Rowland’s response: You can’t put Sydney Anglicans (put those two words into a Google search this site for more) into a liberal/conservative box. Better” they’re *both* anti-sacramental/High Church and anti-liberal in terms of biblical theology.

http://www.churchtimes.co.uk/content.asp?id=65336

October 2008

SYDNEY DIOCESAN SYNOD has affirmed that deacons — including women deacons — may preside at holy communion.

In a motion moved by a Sydney regional bishop, Dr Glenn Davies, the synod accepted arguments that there was no legal impediment to deacons’ presiding, given that, under a 1985 General Synod canon, deacons are authorised to assist the priest in the administration of the sacraments.

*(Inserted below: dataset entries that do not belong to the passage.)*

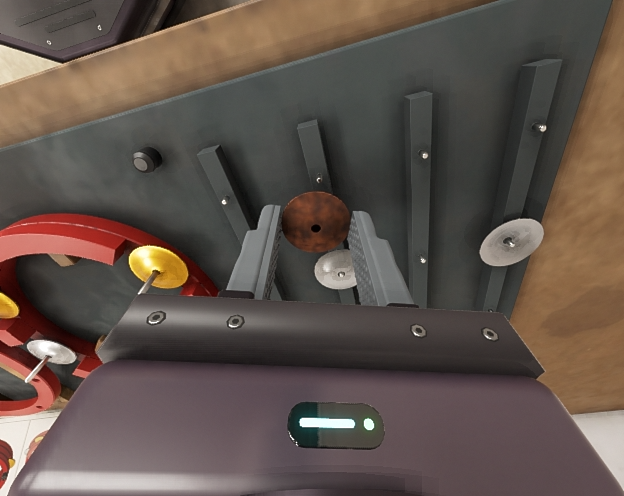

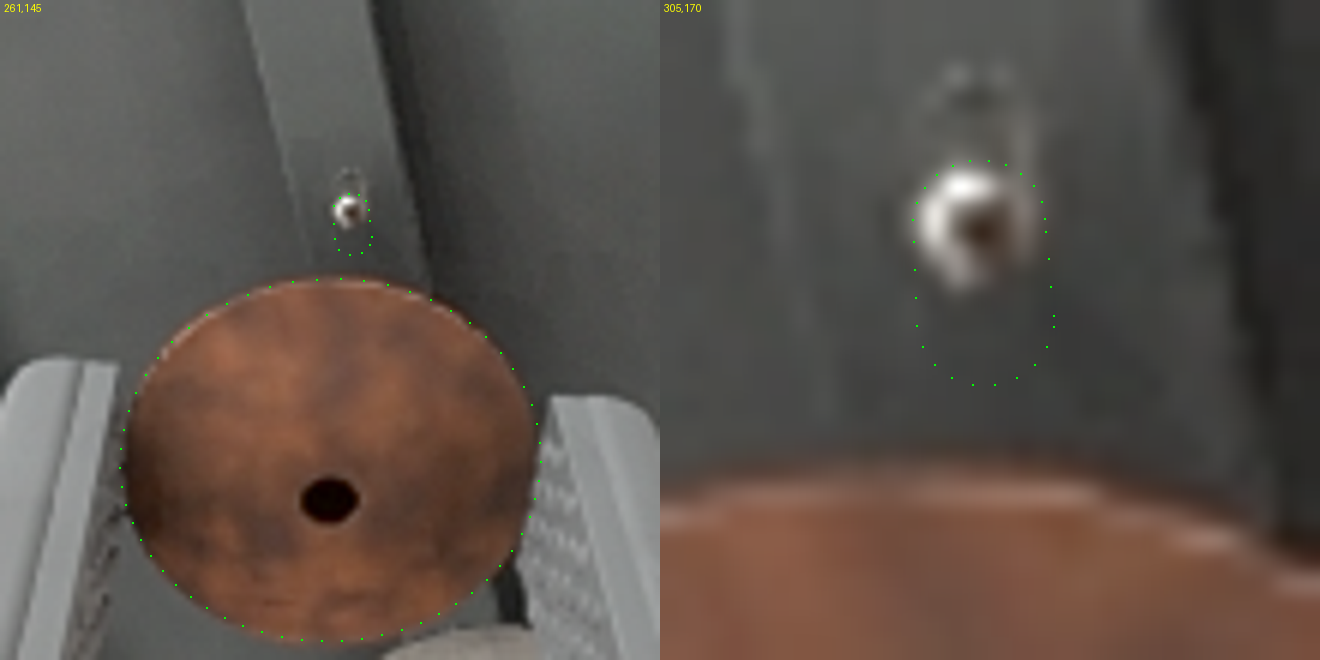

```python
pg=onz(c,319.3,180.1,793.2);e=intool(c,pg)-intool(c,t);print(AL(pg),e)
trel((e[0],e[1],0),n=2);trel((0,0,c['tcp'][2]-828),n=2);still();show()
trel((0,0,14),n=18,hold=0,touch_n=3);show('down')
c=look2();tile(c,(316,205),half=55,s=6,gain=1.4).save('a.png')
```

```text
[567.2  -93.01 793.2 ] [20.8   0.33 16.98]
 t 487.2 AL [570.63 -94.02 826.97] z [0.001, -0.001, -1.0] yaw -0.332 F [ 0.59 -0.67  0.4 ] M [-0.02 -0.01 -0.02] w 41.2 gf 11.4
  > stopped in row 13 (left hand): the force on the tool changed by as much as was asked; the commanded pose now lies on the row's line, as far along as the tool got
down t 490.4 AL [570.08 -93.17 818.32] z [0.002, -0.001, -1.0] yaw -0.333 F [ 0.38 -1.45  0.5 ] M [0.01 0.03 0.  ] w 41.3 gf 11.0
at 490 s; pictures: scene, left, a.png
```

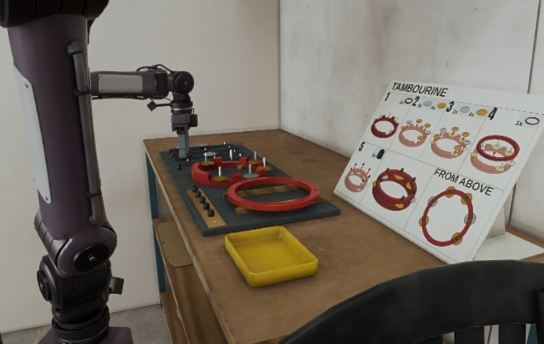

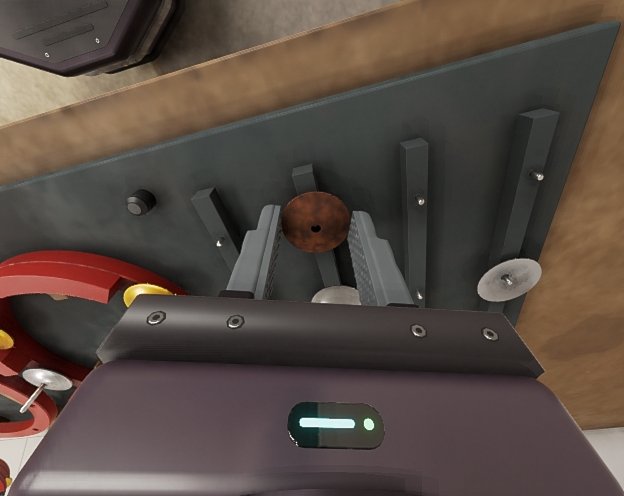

A report accompanying the mo­tion argued that, because deacons can administer the sacrament of bap­tism “in its entirety”, and because “no hierarchy of sacraments is ex­pressed in describing the deacon’s role of assisting the presbyter,” deacons are therefore authorised to “administer the Lord’s Supper in its entirety”.

Bishop Davies told the Synod that the Archbishop could not prevent a deacon’s “administering the Lord’s Supper”. But the motion, though it also affirmed lay presidency, could not approve lay people’s presiding at Sunday services, as the Archbishop would need to license them, Bishop Davies said. “The Archbishop will not license a lay person at this time.”

This reluctance is believed to relate to Sydney’s relationship with the Global Anglican Future Conference (GAFCON) bishops.

Another Sydney regional bishop, the Rt Revd Peter Tasker, supported an attempt to remove general af­firma­tion of lay and diaconal presid­ency from the motion out of concern for a potential adverse GAFCON re­sponse, but the amendment was lost.

The motion was seconded by the Archdeacon for Women’s Ministry, the Ven. Narelle Jarrett, who wel­comed the opportunity the motion gave for women deacons to preside at services for women and children, as, for example, in “a girls’ school or a women’s prison”.

The Dean of Sydney, the Very Revd Phillip Jensen, argued that allowing deacons to preside would turn the diaconate into “a real diaconate”. “We don’t want to specialise the presbyters in administering the Lord’s Supper

. . . but we want them to specialise in their incumbency.”

The motion was passed un­amended, and, the Sydney diocesan website reported, “overwhelmingly”. It read:

Synod —

(a) accepts the report concerning legal barriers to lay and diaconal administration of the Lord’s Supper which was submitted to the 3rd session of the 47th Synod, and

(b) affirms again its conviction that lay and diaconal administration of the Lord’s Supper is consistent with the teaching of Scripture, and

(c) affirms that the Lord’s Supper in this diocese may be administered by persons other than presbyters, and requests the Diocesan Secretary to send a copy of The Lord’s Supper in Human Hands to all bishops who attended the GAFCON.

SYDNEY SYNOD has “overwhelmingly” endorsed the GAFCON Jerusalem Declaration, the diocesan website reports, writes Muriel Porter. A motion endorsed the declaration “as exempli­fy­ing the tenets of orthodoxy which underpins our Anglican identity”.

In a separate motion, the synod congratulated the Archbishop of Sydney and the Sydney regional bishops for attending GAFCON and for their moves “to continue our development as a truly Bible-based Anglican Church”. The synod had earlier made provision of “appropriate financial support to enable Archbishop Jensen to adequately discharge his responsibilities as Honorary Secretary to the GAFCON Primates’ Council”.